On the other hand, each is spiritually consoling.  The legal view—given the reality of our estrangement from a holy God, the judgment that flows from this estrangement, and the terrible shame that attends it—forever quiets our fears through its emphasis on a perfect righteousness given to us by faith.  The ethical view—given our creational orientation towards holiness, the corruption of our holiness through sin, and the misery that attends this corruption—comforts us by reminding us that we can even now, by the power of the Spirit, take on the very character of Christ.  The experiential view—given the depth of our yearning for God and the pain of our exile from His presence—enraptures us by reminding us that through Christ we may once again have sweet communion with the living God.  For these reasons, each of these aspects of union with Christ must be proclaimed with joy.

But, when taken in isolation, each of these themes has weaknesses as well. 

First, each—in itself—is biblically simplistic. The simple fact of the matter is that the Bible uses a variety of images in describing our union with Christ: familial, marital, military, legal, athletic, agricultural, ethical, etc.  To emphasize one of these images—no matter how personally significant or pastorally effective—to the exclusion of the others is to simplify the glorious complexity of the Biblical witness to our life with God.  If we are to speak of union with Christ in a way that reflects its deep meaning, we must labor to recover and proclaim the fullness of the Bible’s vision.

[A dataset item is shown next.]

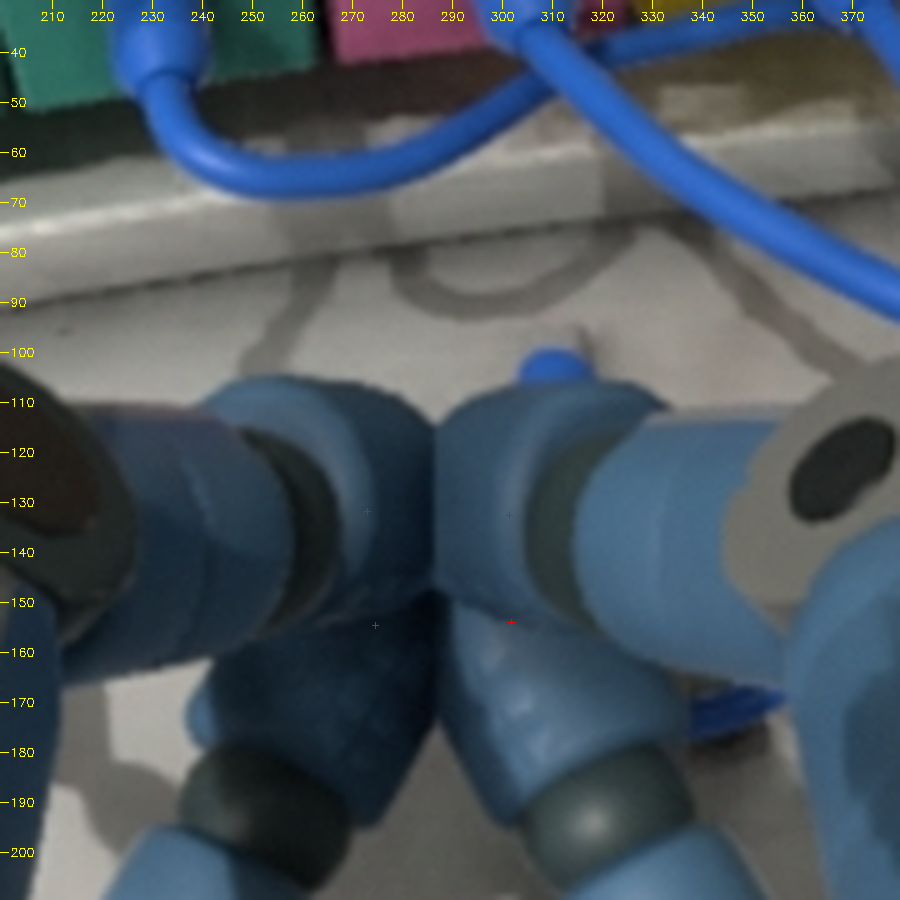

Secondly, each—in itself—is theologically inadequate.   The nature and meaning of union with God in Christ is the deep mystery and the great joy of theological inquiry.  As such, attending to this union requires every theological resource at our disposal—no single tool will do.  The legal theme for example, teaches us much about the way in which sinful human beings can be rightly and justly related to a holy God.  But it teaches us little about how God interacts with us on a daily basis, and little about what it means to follow Him and participate in His work in the world.  The ethical theme tells us a great deal about the shape of holy moral action in the world, and about the virtues required for such action.  But it teaches us little about the motivation for such action or about the power by which it is carried out.  The experiential theme teaches us much about the beautiful and mysterious quality of inner communion with God—with all of its joys and travails.  But it teaches us little about the basis upon which we come to commune with God in the first place or about the moral life to which communion obligates us.  Thus each of these themes—in spite of their respective strengths—is inadequate to support the deep theological meaning of union with Christ, and to emphasize any one of them to the exclusion of the others is to inevitably truncate this meaning.

Thirdly, each—in itself—is spiritually limiting.   Paul teaches us that God has called His people that they might be conformed to the image of His Son.  This is the great calling and final goal of union with Christ.  But faithfulness to this calling requires us to view this union in comprehensive terms.  Viewing union with Christ only through the legal lens leads us to embrace his righteous record by faith, but it teaches us neither to follow Jesus in concrete ways in the world, nor to relate to Jesus as a living person who communes with us.  Viewing union with Jesus through the ethical lens teaches us how to imitate His life in the world, but it does not teach us how to find forgiveness for our sins, or how to live with God in intimacy.  To view union with Jesus through the experiential lens teaches us how to commune with God, but it does not teach on what basis this communion happens, nor what kind of life this communion creates.  As such, each of these lenses, if taken by themselves, inevitably and sadly limit the spiritual life which they seek to nourish.

Because union with God through Jesus Christ is the central mystery, the animating power, and the ultimate goal of the Christian life, we must self-consciously labor to recover it as a theological foundation in our time.  To fail to do so is to ensure the deformation of the church.  But doing so will require us to attend to the deep meaning of union with Christ—not just to what He has done for us, or what He models to us, or what He shares with us—but to the glorious whole.